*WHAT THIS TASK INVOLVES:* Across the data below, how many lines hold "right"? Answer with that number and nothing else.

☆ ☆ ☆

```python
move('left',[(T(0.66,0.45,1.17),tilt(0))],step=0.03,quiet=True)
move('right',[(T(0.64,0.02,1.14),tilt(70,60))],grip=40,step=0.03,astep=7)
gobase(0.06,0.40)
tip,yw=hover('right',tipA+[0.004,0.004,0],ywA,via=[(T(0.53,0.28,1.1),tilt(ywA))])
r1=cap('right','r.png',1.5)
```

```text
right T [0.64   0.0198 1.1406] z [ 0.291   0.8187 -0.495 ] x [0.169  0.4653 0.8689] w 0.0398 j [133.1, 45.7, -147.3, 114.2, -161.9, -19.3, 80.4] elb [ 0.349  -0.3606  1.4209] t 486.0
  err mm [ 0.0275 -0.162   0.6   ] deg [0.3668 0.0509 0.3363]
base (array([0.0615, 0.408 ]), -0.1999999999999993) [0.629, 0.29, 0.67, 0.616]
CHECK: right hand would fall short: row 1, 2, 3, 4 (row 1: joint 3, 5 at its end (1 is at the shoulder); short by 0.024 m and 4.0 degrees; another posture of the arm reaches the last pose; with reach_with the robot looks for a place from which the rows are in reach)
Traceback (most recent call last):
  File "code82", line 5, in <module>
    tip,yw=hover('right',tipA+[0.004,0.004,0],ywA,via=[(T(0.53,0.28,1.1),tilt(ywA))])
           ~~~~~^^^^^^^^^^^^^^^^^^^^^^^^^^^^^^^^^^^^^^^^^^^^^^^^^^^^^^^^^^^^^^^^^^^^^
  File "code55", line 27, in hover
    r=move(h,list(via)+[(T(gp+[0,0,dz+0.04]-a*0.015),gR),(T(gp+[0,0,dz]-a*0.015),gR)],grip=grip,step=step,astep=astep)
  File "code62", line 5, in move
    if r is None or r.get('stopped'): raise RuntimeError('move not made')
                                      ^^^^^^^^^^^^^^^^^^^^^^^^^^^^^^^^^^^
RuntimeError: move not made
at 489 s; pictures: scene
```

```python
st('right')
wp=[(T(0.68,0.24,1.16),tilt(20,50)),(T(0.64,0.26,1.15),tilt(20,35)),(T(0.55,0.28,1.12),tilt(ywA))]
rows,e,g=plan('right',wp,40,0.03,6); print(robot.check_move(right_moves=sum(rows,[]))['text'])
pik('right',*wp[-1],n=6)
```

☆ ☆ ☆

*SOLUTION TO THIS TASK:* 9